Alokananda Chakraborty
News

Hoardings better than online advertising

A survey by the IMRB throws up several interesting findings regarding advertising on the Net

Sabil Francis

agencyfaqs!

NEW DELHI, October 27

The market is booming. And Internet advertising is finally taking off. With a lot of hiccups, nonetheless. The Indian Market Research Bureau (IMRB), one of India's premier market research agencies, has carried out a survey on online advertising.

The intrepid researchers of the MR agency visited 21,000 homes and businesses. These included 8,000 businesses, across 16 cities across the country. And there were interviews with nearly 18,000 people.

The research results are divided into five separate groups — "what you see is what you got (WYSIWYG)," the ISP market, the content market, the e-commerce market, and the cyber café market. For the last section, IMRB researchers studied not only major ISP providers like Satyam and Mantra online, but also trudged to remote villages to study government provided cyber cafes as well.

The findings? Interesting. Of the 18,000 people that IMRB talked to, 13,000 were Internet users. So did that mean online advertising was the future?

Not really. Only the heavy users of the Internet were able to specifically recall advertisements on the Net. Others just had vague memories. Interestingly, hoardings offline, that is, at bus stops, and on billboards had better recall value. Perhaps one reason why major Internet companies are advertising at the bus stop!

Internet advertising, by recall value, came fourth. After magazines, televisions, hoardings offline. The effectiveness of Internet advertising also differed according to the product. Specific products, addressed at the computer industry, were more likely to get clicked on. These included hardware, software, and ISPs. On an average, for every one million people, 14 per cent surf the Net. Of these, only one-third were heavy users who might click on an ad online. "There must be something compelling, or an online ad is in the same league as a hoarding," says Mohan Krishnan, research director, e-technology group@IMRB.

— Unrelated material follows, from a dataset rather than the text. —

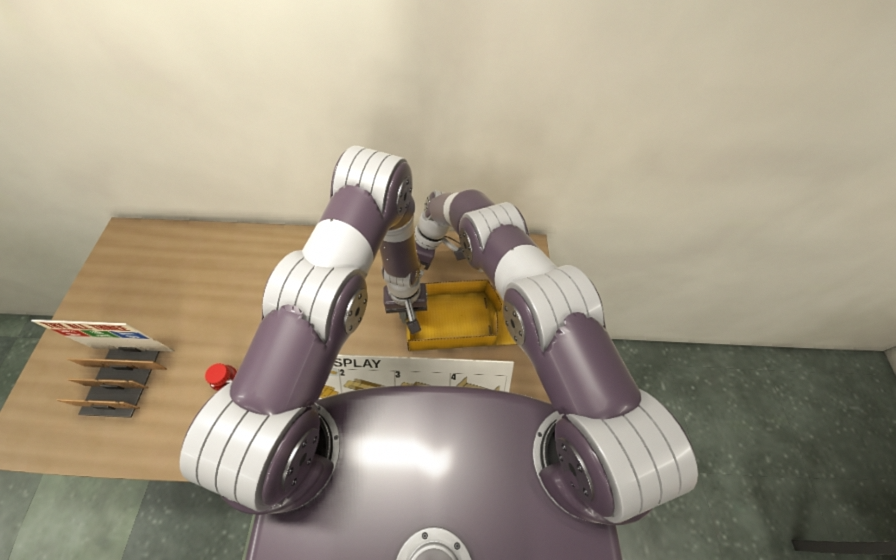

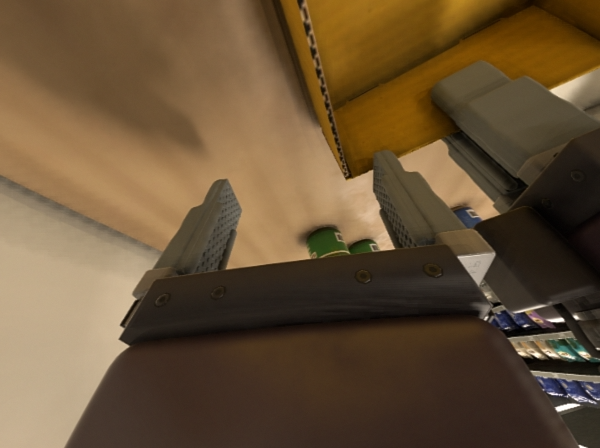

And the exponential growth of the Internet alone will not take care of this, according to analysts. Not that the growth is lacking. Last year, Internet connections exploded by 151 per cent over the previous year. The business market grew by 118 per cent, while the home market grew by a whopping 205 per cent, according to the IMRB. In February 2000, NASSCOM estimated that there were 3.2 million web users in India, and that they were growing at 50 per cent every year.

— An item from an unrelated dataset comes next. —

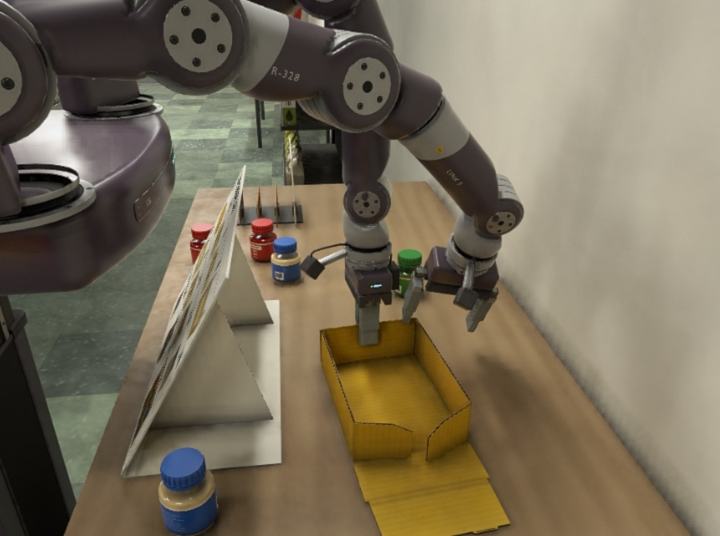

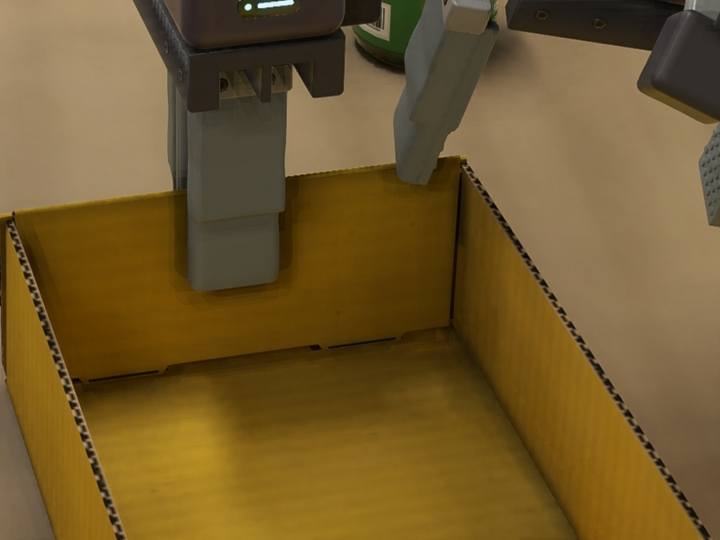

In spite of all this, Internet advertising remains in its infancy. The problem lies in the way that the Internet is seen and used. Regarding the former, people still prefer TV ads to Internet ads, which have to get over the trash label. Another inhibiting factor is that many people use the Internet only to e-mail or chat, and not as a source of information. As Internet usage is relatively more expensive, and most surf in cafes, it will take a really compelling advertisement, targeted at exactly the same time as when the surfer is interested in the product, to get clicks.

Broadband could change this, with advertisements being interspersed between video clips. In one way, this is going back to the logic of TV, where the viewer has no control over the content. That is, unless you zap the remote. Yet say analysts, such technology would take a minimum of three years to show returns in the form of advertising impact.

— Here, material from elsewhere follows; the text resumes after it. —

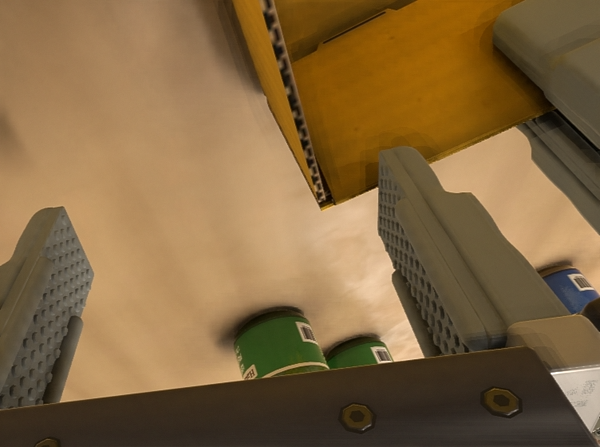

In spite of all this, online advertising firms are upbeat. Take RightServe, which was started last year by Hughes Software Systems. Last October, RightServe conceptualised India's first targeted advertising campaign for Cyber India Online. The company sees a major market for online advertising support and intends to tap this by providing user-specific information. "RightServe's strength lies in its superior strategic skill base, cutting edge technological pedigree and efficient eye-ball expertise," says Sanjeev Gadre, business manager in charge of RightServe, at HSS, Bangalore.